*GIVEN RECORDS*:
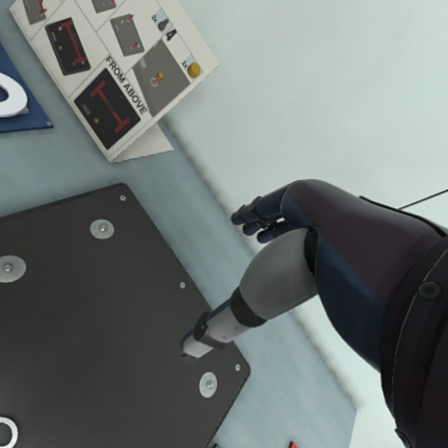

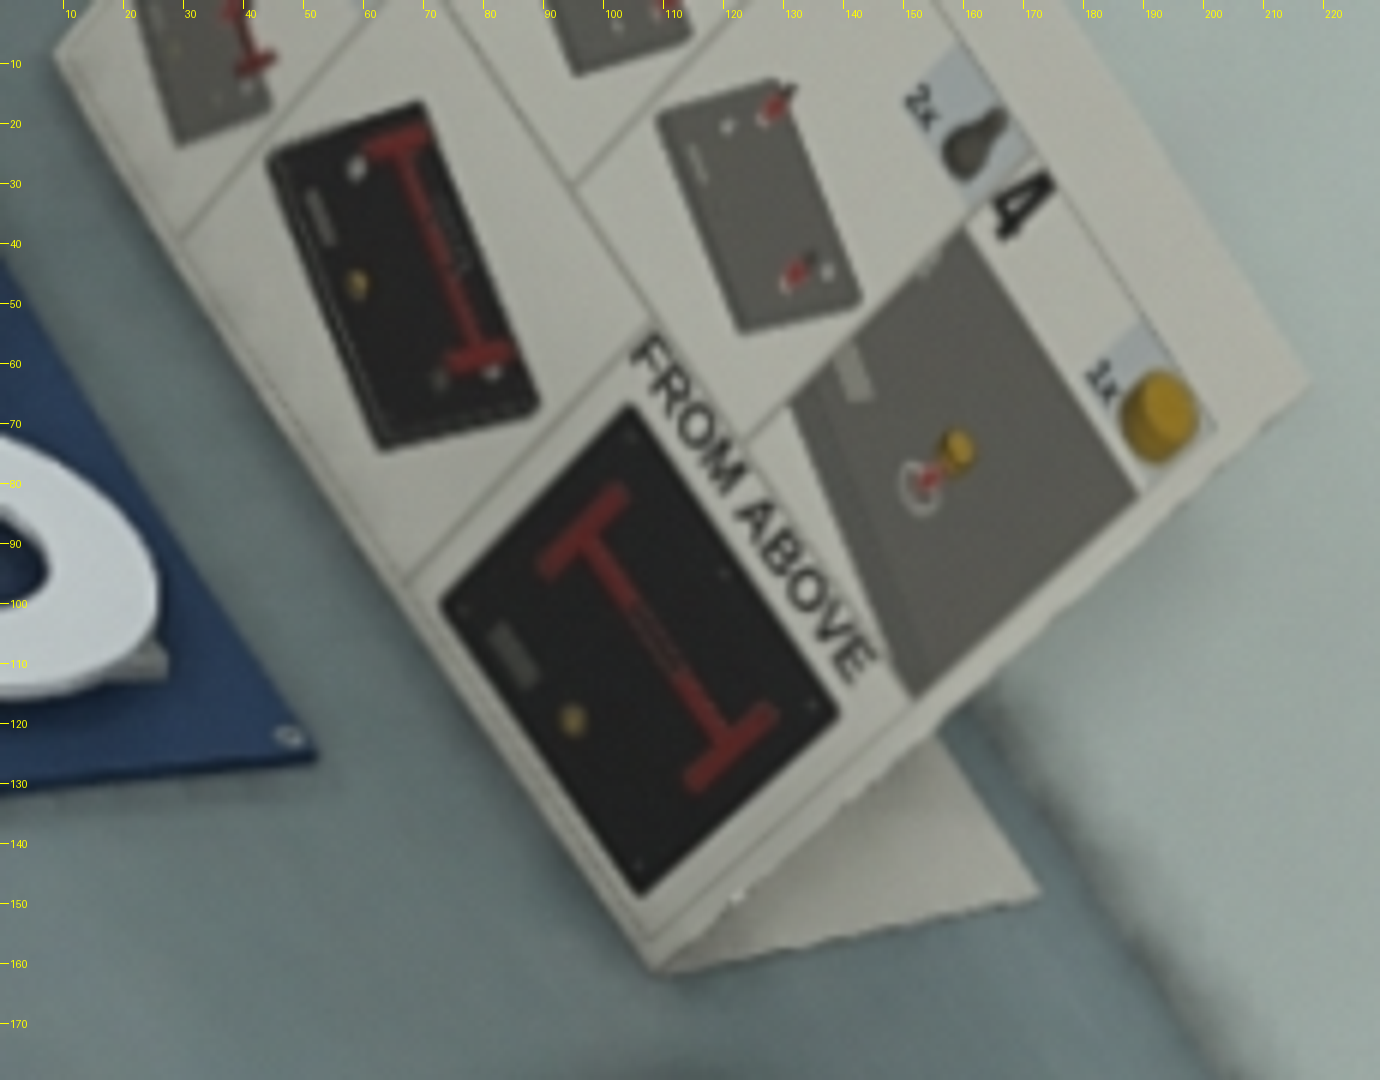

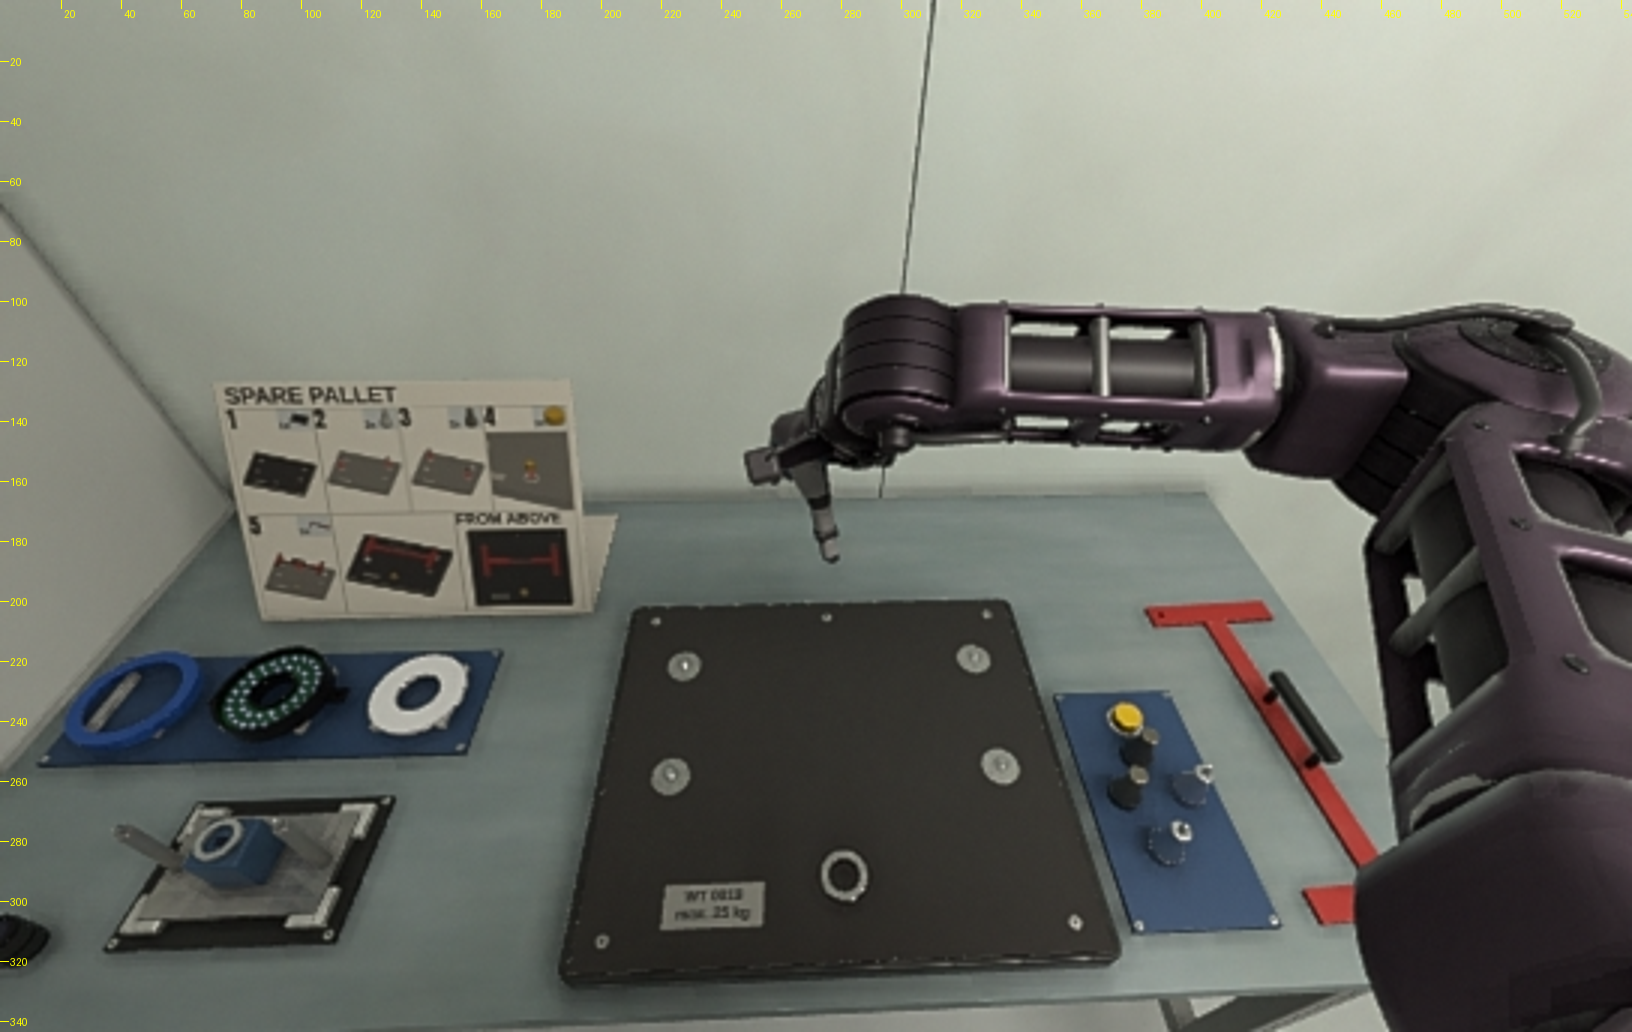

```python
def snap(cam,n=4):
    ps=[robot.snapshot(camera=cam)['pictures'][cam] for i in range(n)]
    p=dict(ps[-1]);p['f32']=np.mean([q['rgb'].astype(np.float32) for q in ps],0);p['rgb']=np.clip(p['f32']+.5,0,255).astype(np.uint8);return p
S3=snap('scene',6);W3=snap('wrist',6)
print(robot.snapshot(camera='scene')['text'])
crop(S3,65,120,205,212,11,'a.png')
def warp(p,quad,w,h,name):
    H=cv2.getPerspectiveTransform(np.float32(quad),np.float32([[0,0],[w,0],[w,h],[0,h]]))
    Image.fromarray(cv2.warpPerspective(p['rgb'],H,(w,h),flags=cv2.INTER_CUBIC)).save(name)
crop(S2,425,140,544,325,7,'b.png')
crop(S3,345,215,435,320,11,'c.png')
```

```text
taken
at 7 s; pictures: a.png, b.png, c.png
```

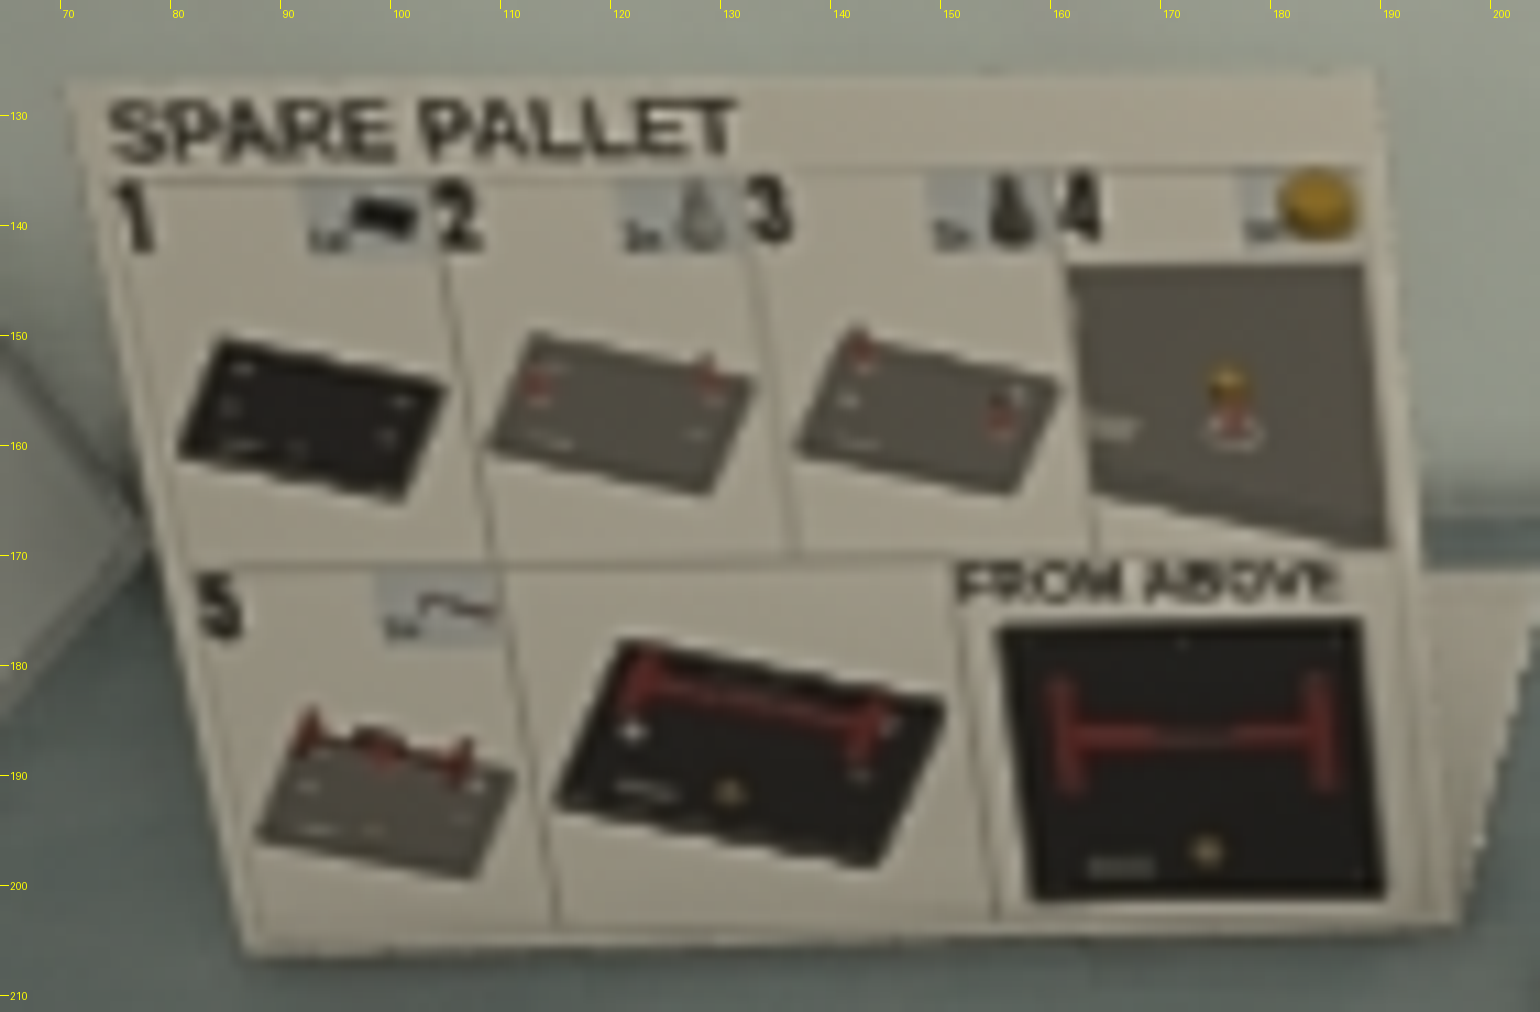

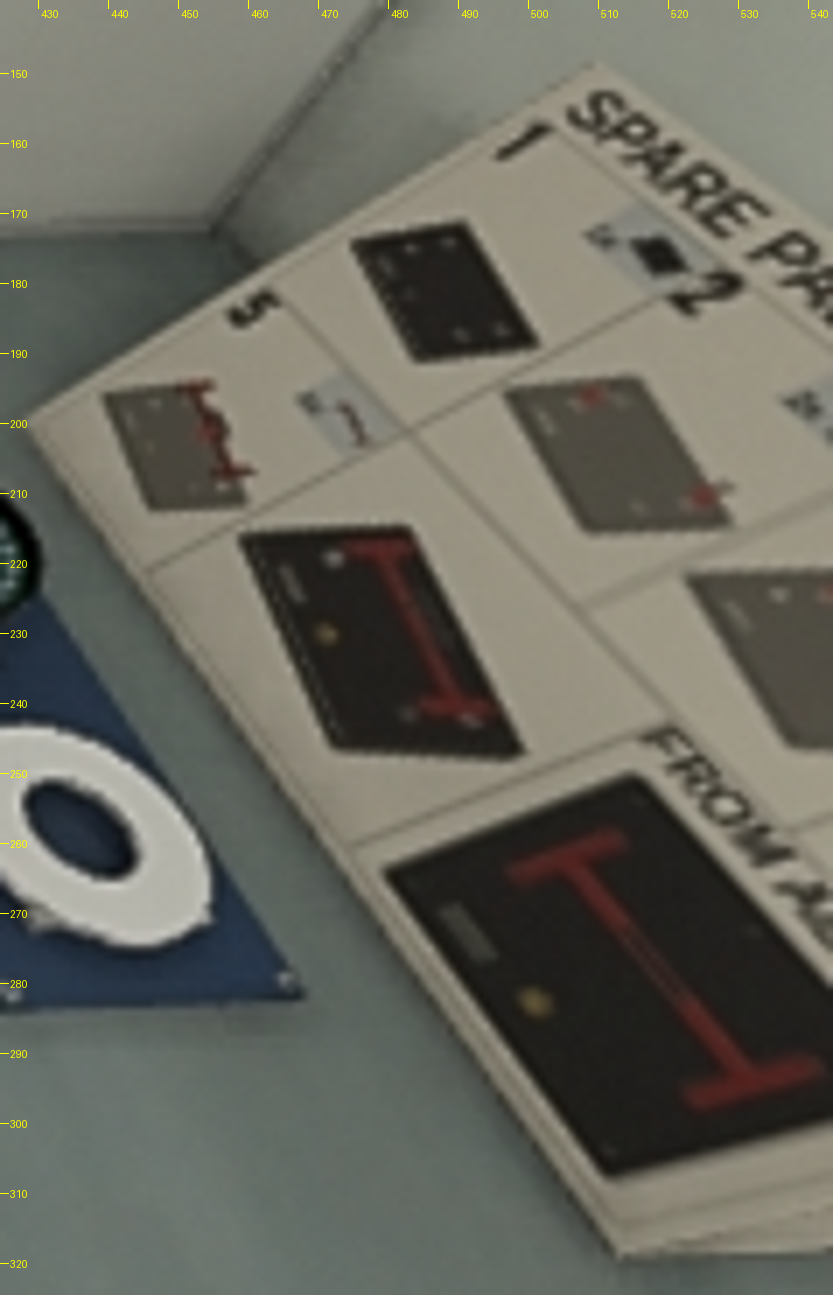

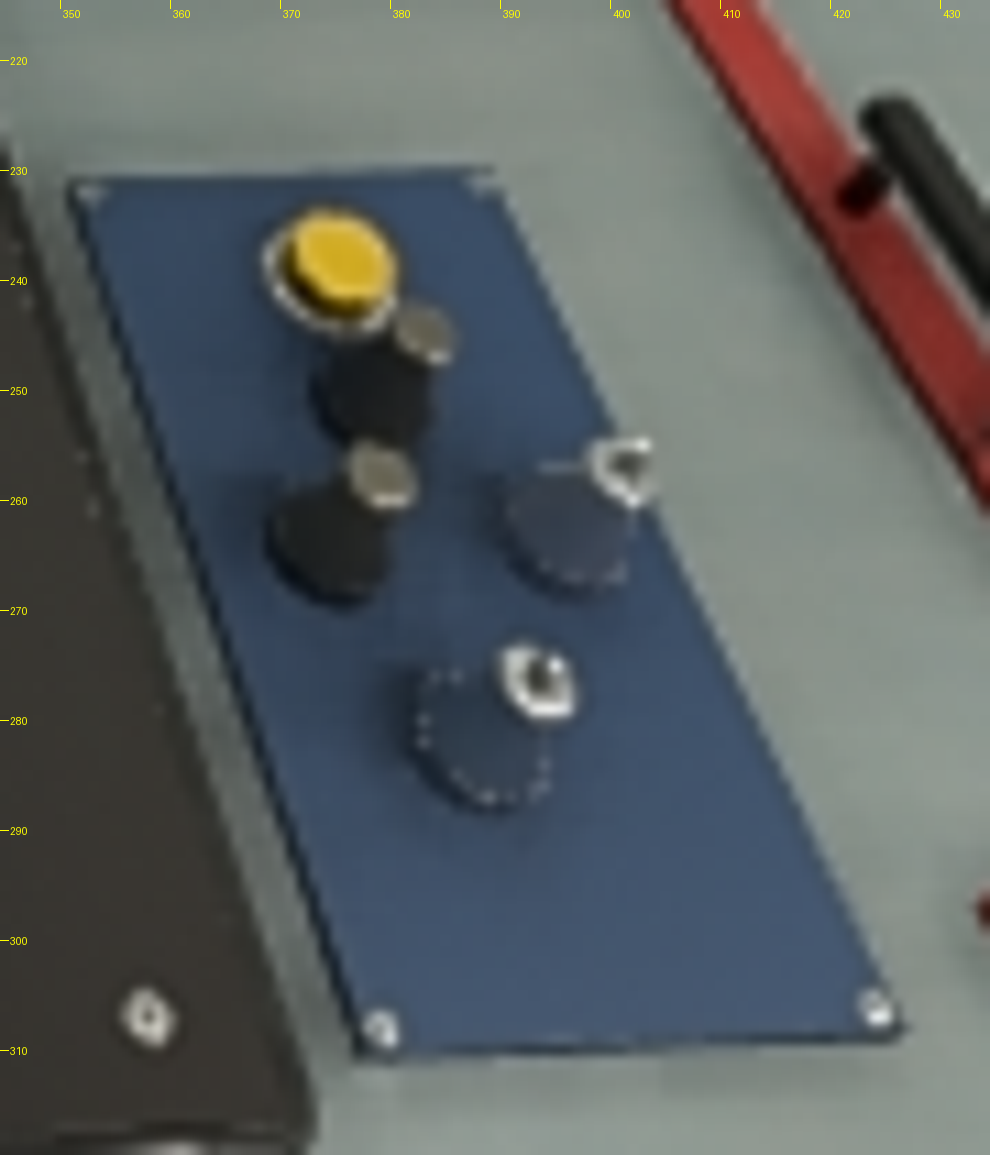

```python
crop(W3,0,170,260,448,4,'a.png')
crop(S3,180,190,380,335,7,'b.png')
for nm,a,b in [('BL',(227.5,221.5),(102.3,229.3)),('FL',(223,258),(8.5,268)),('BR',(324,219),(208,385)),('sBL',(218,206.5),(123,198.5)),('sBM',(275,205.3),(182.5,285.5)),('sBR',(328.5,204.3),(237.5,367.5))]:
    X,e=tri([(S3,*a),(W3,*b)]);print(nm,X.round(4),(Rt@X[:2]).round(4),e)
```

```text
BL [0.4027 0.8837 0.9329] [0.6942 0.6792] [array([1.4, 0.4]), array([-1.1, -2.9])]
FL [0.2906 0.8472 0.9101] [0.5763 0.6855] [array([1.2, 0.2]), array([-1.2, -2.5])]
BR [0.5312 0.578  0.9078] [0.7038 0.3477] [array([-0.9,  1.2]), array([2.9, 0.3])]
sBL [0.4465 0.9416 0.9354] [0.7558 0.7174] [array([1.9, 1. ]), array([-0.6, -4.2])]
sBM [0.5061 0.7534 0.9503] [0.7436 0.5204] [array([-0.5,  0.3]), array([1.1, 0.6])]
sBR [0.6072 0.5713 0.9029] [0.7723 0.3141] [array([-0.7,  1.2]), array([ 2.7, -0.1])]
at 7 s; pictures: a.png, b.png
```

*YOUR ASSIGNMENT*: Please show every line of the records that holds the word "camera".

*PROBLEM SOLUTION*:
    ps=[robot.snapshot(camera=cam)['pictures'][cam] for i in range(n)]
print(robot.snapshot(camera='scene')['text'])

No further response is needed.